该项目拟将以对1+1维负阶孤立子方程显式求解为主线，致力于研究：1)负阶孤立子方程的双Hamiltonian结构，无穷守恒律，Lax相容性等可积特征；2)负阶孤立子方程在辛子流形上的Neumann型有限维可积约化，实现其变量分离；3)探明1+1维负阶流作用的有限维不变子空间，并建立有限带势与反向Neumann势之间的直接联系；4)制作Abel-Jacobi变量，在Riemann面Jacobi簇上拉直相关1+1维负阶流，明确其在Liouville-Arnold意义下的可积结构；5)最终应用代数曲线理论和复分析，经Jacobi反演显式写出负阶孤立子方程有限带势的Riemann theta函数表示，揭示其拟周期机制。据此，研究内容将丰富有限维可积系统的研究对象及其数学理论，从而进一步发展无穷维可积系统的有限维可积约化理论及反向Neumann型系统在1+1维负阶孤立子方程解析求解中的应用。

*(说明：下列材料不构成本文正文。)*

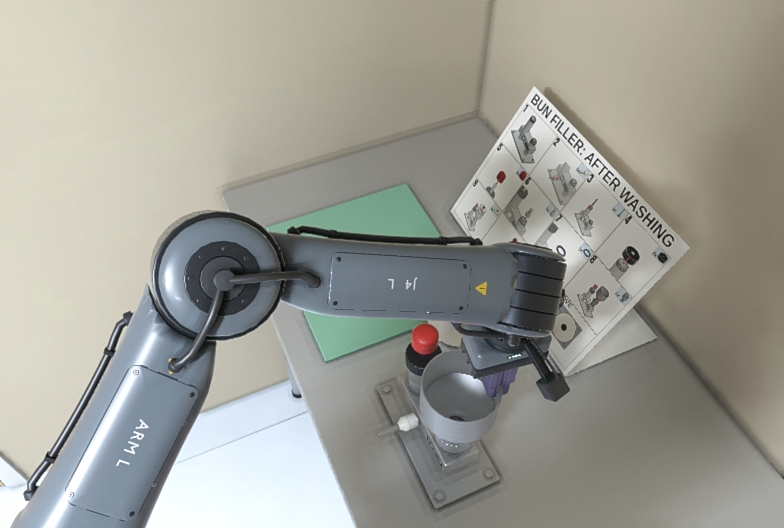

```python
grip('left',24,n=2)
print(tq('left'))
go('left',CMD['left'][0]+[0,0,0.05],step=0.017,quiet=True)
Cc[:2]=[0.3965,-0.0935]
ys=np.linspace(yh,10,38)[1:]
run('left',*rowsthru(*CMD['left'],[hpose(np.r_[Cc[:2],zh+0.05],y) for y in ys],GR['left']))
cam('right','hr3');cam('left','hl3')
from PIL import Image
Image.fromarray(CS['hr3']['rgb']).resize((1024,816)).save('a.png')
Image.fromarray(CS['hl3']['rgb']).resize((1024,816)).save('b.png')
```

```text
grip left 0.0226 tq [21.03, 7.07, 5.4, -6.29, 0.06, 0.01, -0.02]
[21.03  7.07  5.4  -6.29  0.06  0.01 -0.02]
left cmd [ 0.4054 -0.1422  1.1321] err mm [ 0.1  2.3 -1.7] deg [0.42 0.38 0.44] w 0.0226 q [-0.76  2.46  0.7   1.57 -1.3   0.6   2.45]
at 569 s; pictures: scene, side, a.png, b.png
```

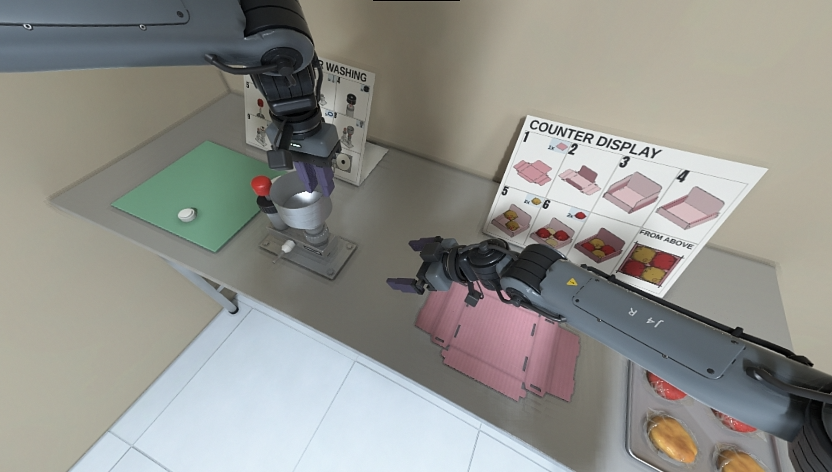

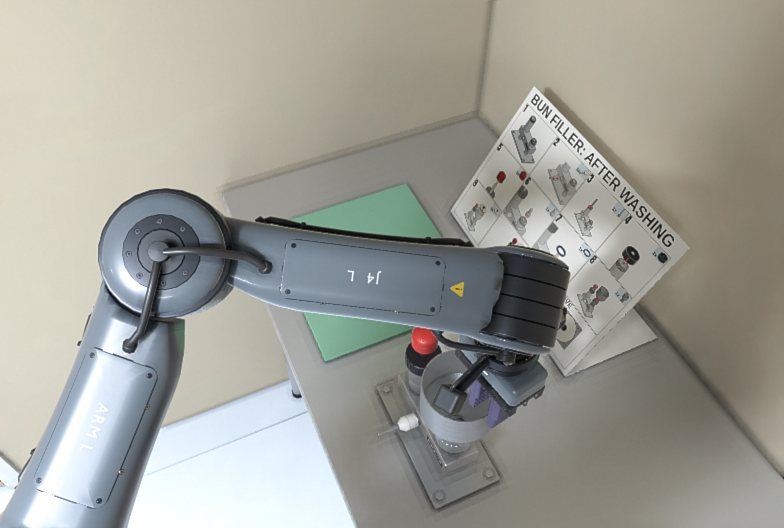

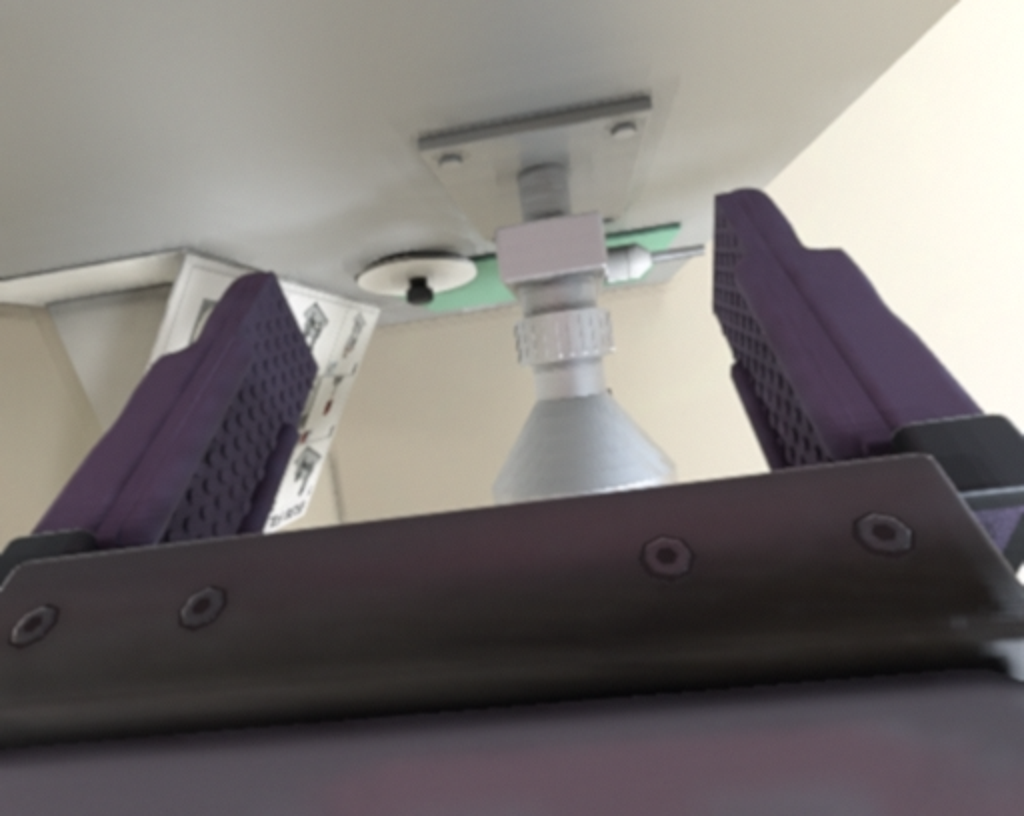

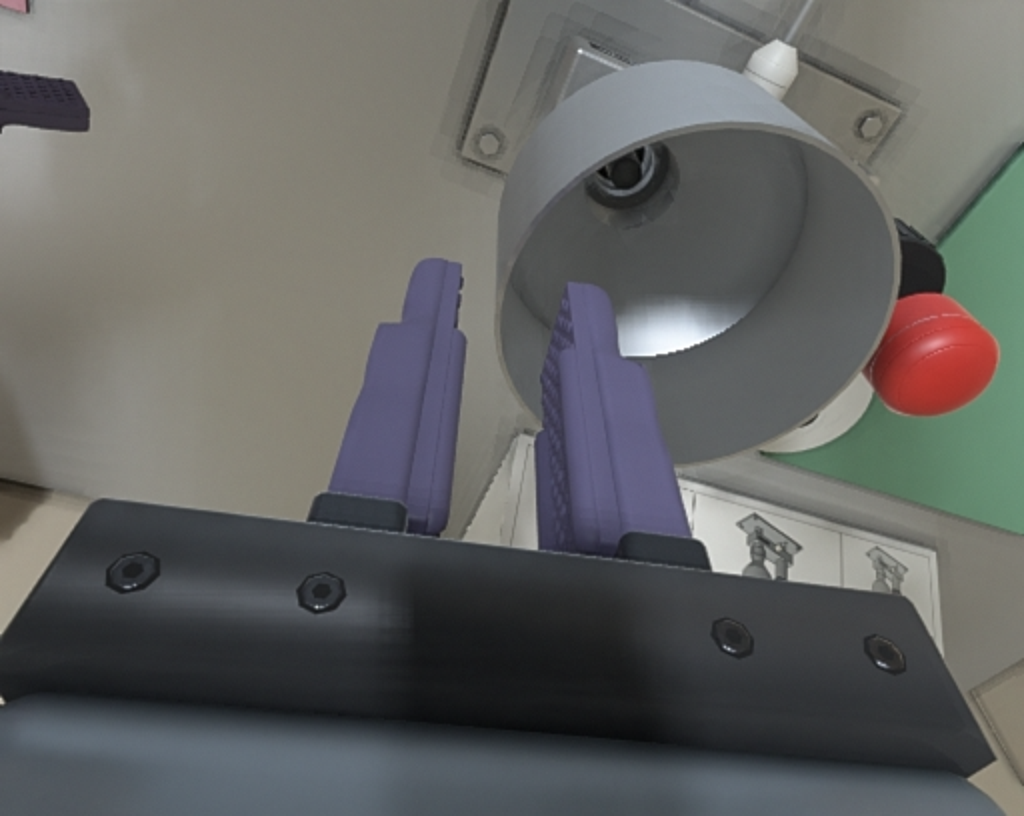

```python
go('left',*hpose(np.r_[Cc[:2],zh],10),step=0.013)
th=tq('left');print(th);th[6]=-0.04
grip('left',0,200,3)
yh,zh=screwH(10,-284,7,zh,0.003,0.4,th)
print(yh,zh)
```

The present proposal is going to be getting explicit solutions for 1+1 dimensional negative order soliton equations through reverse finite dimensional Neumann type systems; to realize this target, we do research mainly about the scientific problems: (1) the integrable characteristics associated with negative order soliton equations, such as the bi-Hamiltonian structures, the infinite conservation laws and the Lax compatibility; (2) the Neumann type integrable reduction of negative order soliton equations on the symplectic submanifold separating the temporal and spatial variables; (3) specifying the finite dimensional invariant subspace of 1+1 dimensional negative order flows, and establishing the direct relationship between the finite-gap potential and the reverse Neumann potential; (4) constructing the Abel-Jacobi variable to straighten out 1+1 dimensional negative order flows on the Jacobian of Riemann surface that signifies the integrable structure in the sense of Liouville-Arnold; (5) and finally, based on the theory of algebraic curves and complex analysis, writing down the Riemann theta function representation of finite-gap potential by means of the Jacobi inversion to display the quasi-periodic behavior of negative order soliton equations. Summing up, the proposed investigation would enrich the content of finite dimensional integrable systems together with its mathematical theory, and then further develop the theory of finite dimensional integralbe reduction for the infinite dimensional integrable system,as well as facilitate the application of reverse Neumann type system for getting solutions to 1+1 dimensional negative order soliton equations.